Gratitude Revealed
I’ll be brief, blunt, and I won’t mince words. Gratitude Revealed is the kind of privileged bullshit that prevents any real progressive change from happening in this country. Leave it to a white, well-off boomer to make an entire movie about how everyone should just be grateful for what they have, without giving a second thought to those who have nothing to begin with.
Blame whichever political party you want, but it’s this kind of attitude — this, right here — that ends any conversation about poverty, hunger, war, the environment, addiction, police brutality, spousal abuse, mental health, and every other fucked up thing under the sun before it even gets started. Why bother recognizing the pain of others when it’s easier to simply “see the magic of the world around us," am I right? Why should I care when it’s easier to put my head in the sand and pretend everything everywhere is fine?
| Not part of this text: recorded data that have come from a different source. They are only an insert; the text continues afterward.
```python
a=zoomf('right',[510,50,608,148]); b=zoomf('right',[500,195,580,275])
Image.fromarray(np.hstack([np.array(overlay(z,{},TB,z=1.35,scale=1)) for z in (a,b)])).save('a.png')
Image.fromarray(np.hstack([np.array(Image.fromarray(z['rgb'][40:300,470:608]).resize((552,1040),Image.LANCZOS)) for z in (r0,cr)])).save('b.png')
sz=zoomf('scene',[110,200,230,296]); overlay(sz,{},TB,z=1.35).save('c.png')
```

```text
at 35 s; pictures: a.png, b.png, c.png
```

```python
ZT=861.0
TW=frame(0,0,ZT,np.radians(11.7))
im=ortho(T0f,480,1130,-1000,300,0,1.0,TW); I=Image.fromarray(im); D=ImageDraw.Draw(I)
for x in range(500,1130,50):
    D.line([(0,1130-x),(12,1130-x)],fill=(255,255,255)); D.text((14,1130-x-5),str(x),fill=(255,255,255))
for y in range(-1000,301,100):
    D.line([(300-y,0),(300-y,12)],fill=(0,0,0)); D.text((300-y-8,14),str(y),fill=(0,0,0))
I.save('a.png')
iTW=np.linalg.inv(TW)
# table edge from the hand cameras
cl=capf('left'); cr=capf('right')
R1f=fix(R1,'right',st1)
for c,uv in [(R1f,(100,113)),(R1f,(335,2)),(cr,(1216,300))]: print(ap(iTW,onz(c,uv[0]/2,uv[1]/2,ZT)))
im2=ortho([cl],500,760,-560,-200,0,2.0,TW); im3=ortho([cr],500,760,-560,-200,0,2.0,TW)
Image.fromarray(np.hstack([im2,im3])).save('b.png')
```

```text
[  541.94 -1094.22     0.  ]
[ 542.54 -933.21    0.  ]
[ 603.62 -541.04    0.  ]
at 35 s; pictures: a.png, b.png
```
Gratitude Revealed is so chock full of tone-deaf, self-congratulatory platitudes that it might be comical if it weren’t so infuriating. Director Louie Schwartzberg (Fantastic Fungi) bombards us with a never-ending parade of depthless intellectuals who clearly have no connection to life outside their own small worlds, even though their philosophy insists that they are, in fact, deeply and spiritually connected to all life, or whatever. Despite what they claim, these people have secluded themselves from reality, and, in doing so, completely shut themselves off from any meaningful good they could do with their positions of privilege.
It’s incredible to me how Schwartzberg has made what is ostensibly a feature length TED Talk, just to pat himself and his dime-store philosophizing friends on the back. Even when he and his cavalcade of glassy-eyed messiah complexes accidentally brush up against very real issues like homelessness, they’re brushed aside with the kind of emotionless snobbery usually reserved for satire and parody.
How thick do you have to be to not realize that lines like “I know there’s bad things that happen in the world” — shown over a shot of homeless people pushing shopping carts — “but I choose to see the beauty in everything” are anything but unbelievably tasteless? I can only imagine that Schwartzberg and his talking heads truly revel in feeling superior to others, but have convinced themselves that they’re the good guys. It’s shameful.
Taking things a step further down the density trail, Schwartzberg seems very keen to show his cronies at their “best” by showcasing them in acts of service such as filling bowls at a soup kitchen. This would be fine if these scenes actually discussed the causes of homelessness or any thoughtful solutions to the nationwide crisis, but no. Instead, his team of oblivious blockheads spend their camera time congratulating themselves on how wonderful they are to be helping such a wretched group of poors. Again, shameful.
On occasion, Schwartzberg does stoop down from his lofty sense of self-satisfaction to talk to people who have actually faced real hardship, but he’s very careful to do so only after the worst of those hardships have passed. For example, we meet a group of women recently out of prison who are lamenting their time behind bars and professing how grateful they are to be out. But — and this is important — Schwartzberg doesn’t ask anyone who’s currently incarcerated about their level of gratitude. Nor does he ask anyone who is cold, sick, uninsured, underfed, exploited, or otherwise marginalized by a system that requires them to live in poverty so that he can live in luxury. I cannot stress enough how distasteful I find this mindset.
Perhaps the scariest part of Gratitude Revealed, though, is that it will probably find an audience eager to buy into this manipulative horseshit.